EL ÚLTIMO MAGO DE HOLLYWOOD
Una imagen puede expresar mucho más que la palabra más reveladora. Stanley Kubrick lo sabía muy bien. Siempre a la vanguardia de los últimos avances tecnológicos, desde sus primeros ensayos en blanco y negro hasta sus celebrados títulos a pleno color, demostró cómo el poder visual podía dibujar, por sí solo, el relato más embriagador y atrayente. Así, los planos simétricos, los travellings imposibles, con el uso de la Steadycam como colofón final, y el brillante uso de la paleta de colores como representación externa de los fantasmas que habitaban en sus personajes, unidos casi siempre a una portentosa sinfonía de fondo, se convirtieron en los verdaderos artífices narrativos de sus películas. Su modernismo gráfico, ahora clasicismo para algunos, rompió tantos muros en la mentalidad conservadora de la época que, lógicamente, sus detractores no tardaron en salir de sus cavernas. Megalómano, egocéntrico y sensacionalista fueron algunos de los adjetivos que, todavía hoy, resuenan alrededor de su leyenda. Calificativos, no por casualidad, atribuidos al promotor del largometraje que nos ocupa y, para algunos, digno heredero del cineasta británico: el ya imprescindible Christopher Nolan.

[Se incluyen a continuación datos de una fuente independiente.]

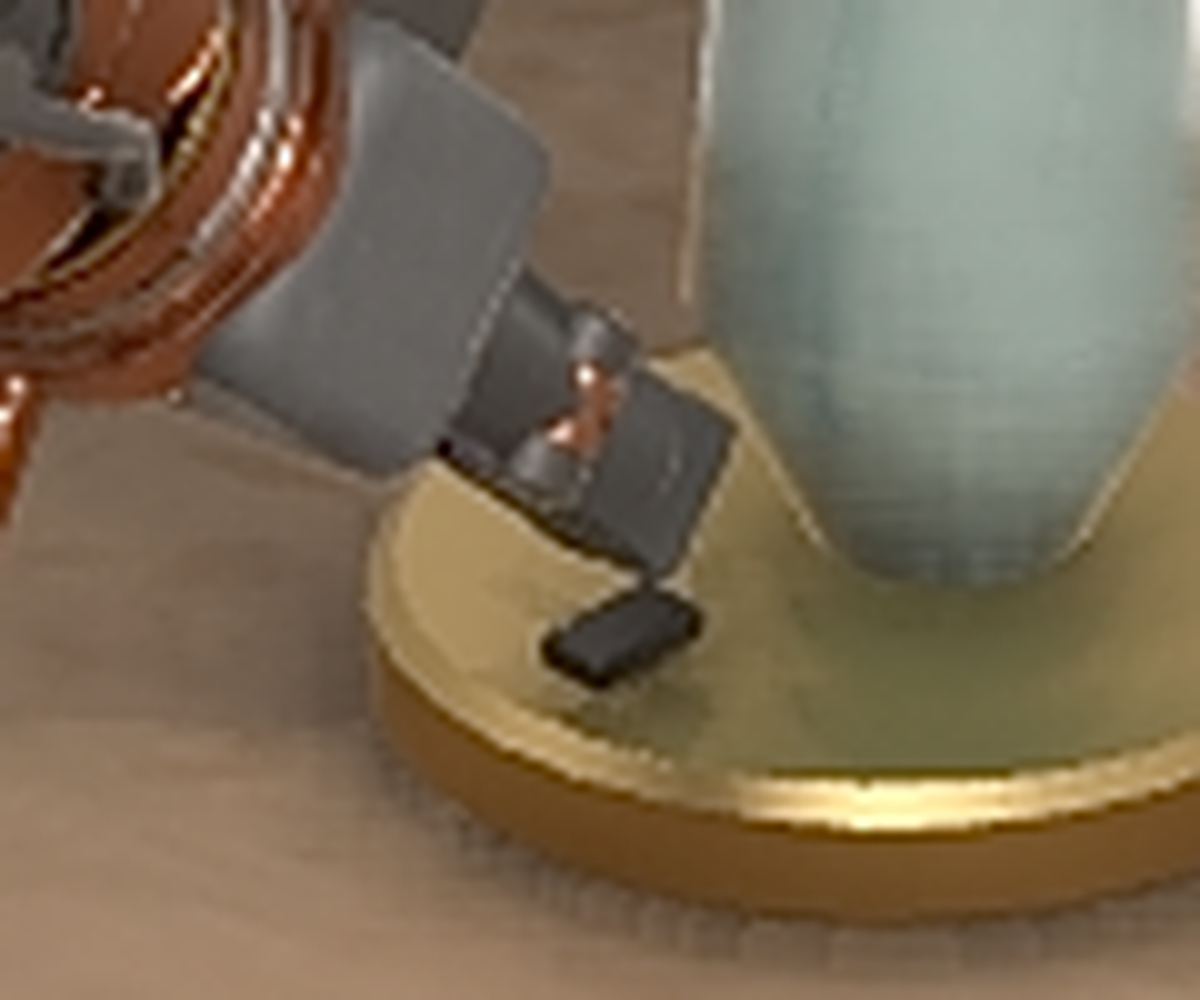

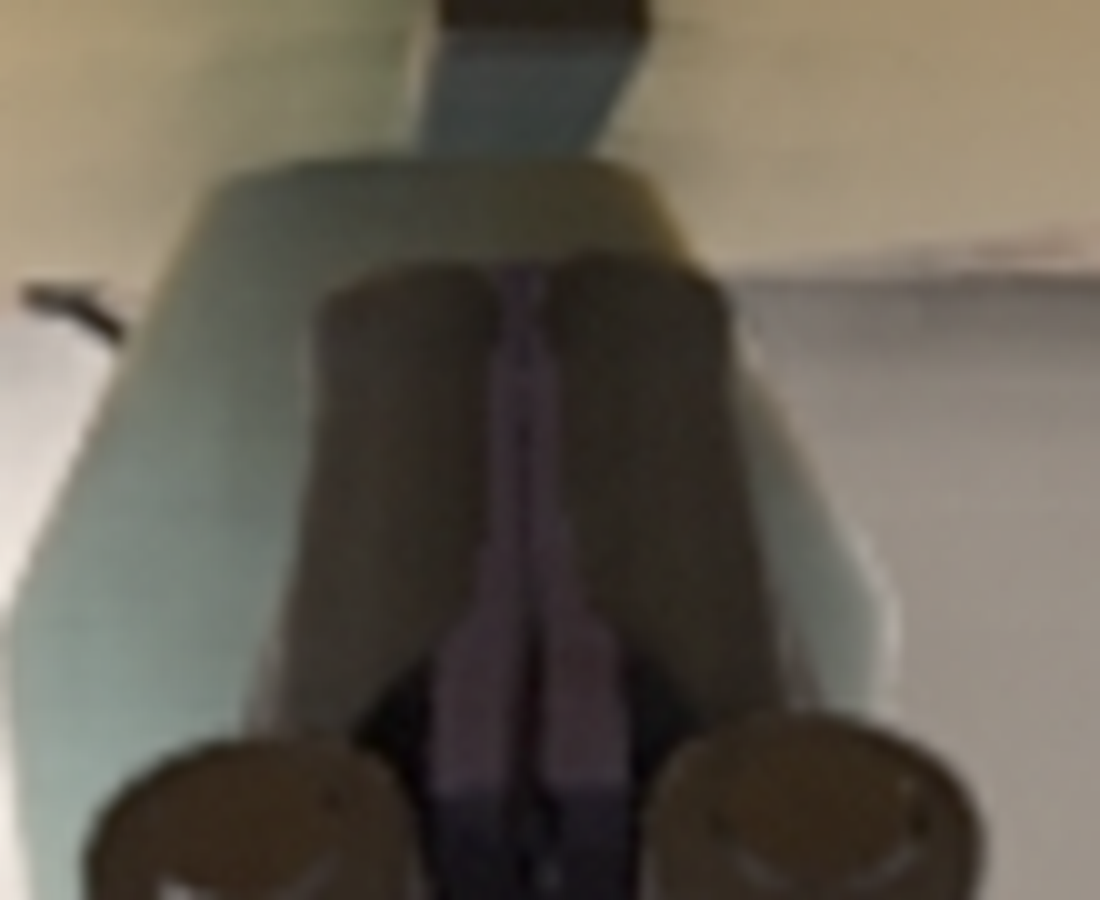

El realizador de Memento es, posiblemente, el último gran mago de la industria hollywodiense. Amado y odiado hasta extremos impensables, creador de un universo propio poblado por hombres murciélago, parábolas interestelares y submundos más allá del campo de los sueños, su capacidad de fabulación le ha permitido aunar, en un mismo envase, cine de autor y espectáculo con una maestría difícil de encontrar en el panorama actual. Y, como Kubrick (con el que comparte no pocos aspectos citados en el primer párrafo), es capaz de imprimir los tres pilares fundamentales que transforman las historias banales en épicas extraordinarias: innovación, riesgo y emoción. Términos presentes en la fascinante DUNKERQUE, crónica del rescate a contrarreloj de miles de soldados ingleses durante la Segunda Guerra Mundial y espejo, una vez más, de sus consabidas y (casi siempre) geniales inquietudes. Brillante incluso en sus pequeñas imperfecciones, pulida en sus chascarrillos más enjuiciados (queda claro lo que muchos sosteníamos: cuanto menos explica, más sobrecogimiento transmite), su nuevo proyecto significa un punto y aparte en la carrera del cineasta, así como su trabajo más maduro hasta la fecha y, con toda probabilidad, el que marcará los nuevos parámetros creativos de su filmografía. Y todo ello sin renegar de los grandes artesanos clásicos.
En Dunkerque no importa el qué, sino el cómo. De esta manera, las kilométricas playas francesas de la contienda son visualizadas como una especie de limbo detenido en los límites del espacio y tiempo en donde el enemigo nazi (y he aquí la gran proeza del film) se refleja como un destructor invisible, oculto entre las tiras de celuloide, alegoría final de esa presencia maligna que va devorando las páginas de Casa Tomada de Cortázar. Con escenas destinadas a clavarse de por vida en la retina, el visionario director ha engendrado un mastodonte de tan solo 104 minutos de duración en el que la milimétrica composición de los encuadres y planos, vibrantes de un inspirador patriotismo administrado en sus justas dosis y acompañados por una claustrofóbica partitura de Hans Zimmer, altera los nervios del público hasta el punto de mantener la sangre en un perpetuo estado de ebullición. Una odisea bélica difícil de describir, pero inmensamente placentera de experimentar.